Monday, October 4, 2010

Gyan Prakash

Gyan Prakash is the Dayton-Stockton Professor of History at Princeton University. He is the author of Bonded Histories and Another Reason (Princeton University Press) and the editor of Noir Urbanisms. His new book is Mumbai Fables.

About ten days ago I asked him what he was reading. His reply:
I am currently reading Carlos Ruiz Zafón’s fabulous novel, The Shadow of the Wind, having just finished reading his immensely imaginative and enjoyable The Angel’s Game. I did not know about him, and picked up The Angel’s Game quite by chance at the airport as something to read on a long intercontinental flight. And what a nice accidental pick it was! The time passed by quickly as I fell completely under the spell cast by Zafón’s story of a writer who lives by writing sensationalist crime stories under a pseudonym.
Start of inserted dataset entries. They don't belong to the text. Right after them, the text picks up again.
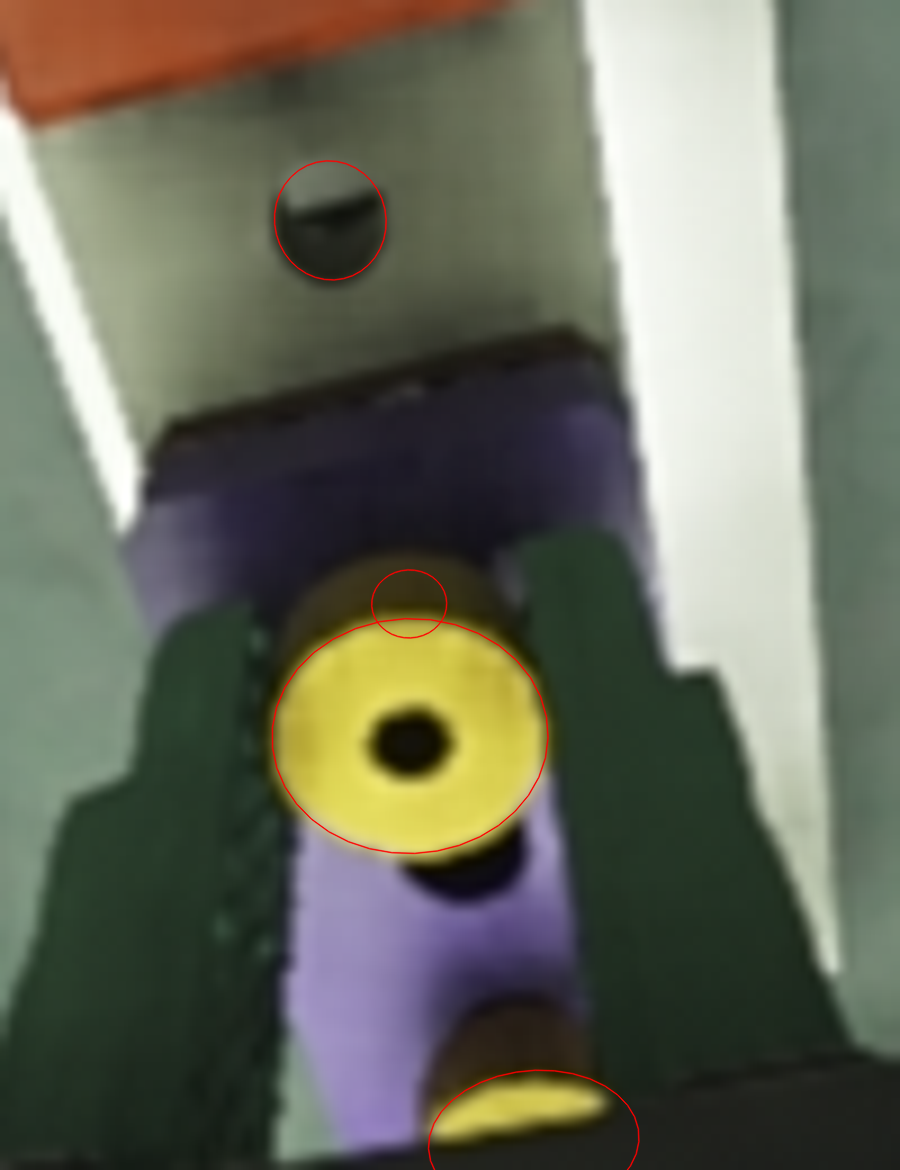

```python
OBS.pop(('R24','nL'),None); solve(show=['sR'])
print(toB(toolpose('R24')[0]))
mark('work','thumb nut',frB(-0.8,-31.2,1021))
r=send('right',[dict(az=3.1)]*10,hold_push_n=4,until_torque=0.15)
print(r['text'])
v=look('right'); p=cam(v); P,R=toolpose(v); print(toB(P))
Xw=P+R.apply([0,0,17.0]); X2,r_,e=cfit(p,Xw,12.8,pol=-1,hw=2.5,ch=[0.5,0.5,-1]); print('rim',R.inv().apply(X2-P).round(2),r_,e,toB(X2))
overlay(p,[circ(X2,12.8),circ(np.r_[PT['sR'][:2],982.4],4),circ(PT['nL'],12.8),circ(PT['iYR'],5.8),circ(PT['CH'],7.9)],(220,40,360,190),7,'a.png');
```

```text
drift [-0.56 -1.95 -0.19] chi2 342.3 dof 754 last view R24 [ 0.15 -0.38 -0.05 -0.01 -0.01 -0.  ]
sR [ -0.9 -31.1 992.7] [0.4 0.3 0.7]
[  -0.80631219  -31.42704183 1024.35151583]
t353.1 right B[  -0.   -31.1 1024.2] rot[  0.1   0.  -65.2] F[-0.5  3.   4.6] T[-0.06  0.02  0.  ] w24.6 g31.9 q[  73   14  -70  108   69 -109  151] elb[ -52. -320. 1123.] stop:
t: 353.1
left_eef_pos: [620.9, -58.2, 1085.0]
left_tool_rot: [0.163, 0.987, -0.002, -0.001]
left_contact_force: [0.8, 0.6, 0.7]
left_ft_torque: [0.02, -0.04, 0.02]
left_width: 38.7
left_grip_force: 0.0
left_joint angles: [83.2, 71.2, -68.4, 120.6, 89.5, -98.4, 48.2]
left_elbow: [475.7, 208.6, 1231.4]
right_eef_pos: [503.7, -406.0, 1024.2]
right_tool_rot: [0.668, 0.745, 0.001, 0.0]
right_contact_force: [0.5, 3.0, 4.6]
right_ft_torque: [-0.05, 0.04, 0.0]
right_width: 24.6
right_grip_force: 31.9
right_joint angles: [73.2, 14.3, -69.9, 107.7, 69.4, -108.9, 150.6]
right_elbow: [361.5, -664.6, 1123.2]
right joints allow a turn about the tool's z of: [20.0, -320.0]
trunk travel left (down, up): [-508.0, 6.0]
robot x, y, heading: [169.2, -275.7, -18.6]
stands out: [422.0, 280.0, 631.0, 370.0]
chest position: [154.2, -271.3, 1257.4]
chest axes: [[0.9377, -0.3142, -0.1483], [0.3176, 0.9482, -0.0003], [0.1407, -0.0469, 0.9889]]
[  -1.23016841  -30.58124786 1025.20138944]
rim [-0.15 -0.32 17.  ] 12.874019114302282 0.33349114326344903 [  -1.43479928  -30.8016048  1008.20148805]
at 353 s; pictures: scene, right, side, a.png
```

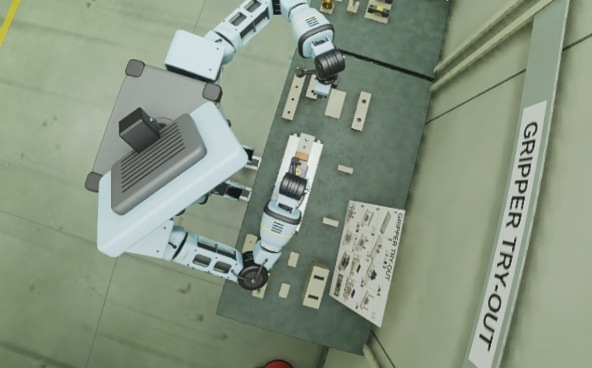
As the writer digs beneath surface appearances to find deeper truths about the world around him, things became more mysterious and magical, and yet believable. The novel uses the conceit of the mystery genre, but the resolution does not result in clarification but more mist and murk, and strangely moving reflections on writing.

So enchanted was I by the novel’s ingeniously conjured up fables behind fables that I moved immediately to The Shadow of the Wind, which I learnt was published earlier and to which The Angel’s Game stands as a prequel. I am through the first 100 pages, and I am already captivated. It opens with Daniel Sempere, a young boy, taken by his bookseller father to the “The Cemetery of Forgotten Books,” which makes a cameo appearance in The Angel’s Game. Daniel is asked to pick a book to adopt. He chooses The Shadow of the Wind. This choice – an obscure book, written by an author with a mysterious history – sets up the basis for yet another tale of dark discoveries. But I have just begun, and am looking forward to once again losing myself in Zafón’s world of shadows and mists.

Zafón’s writing is unpretentious, and the humour is self-deprecatory, ironic, and completely unforced. Most of all, I like the way he delves into surface realities to make them more enigmatic and yet plausible. There is a hint of Bulgakov’s The Master and Margarita, which is all to the good.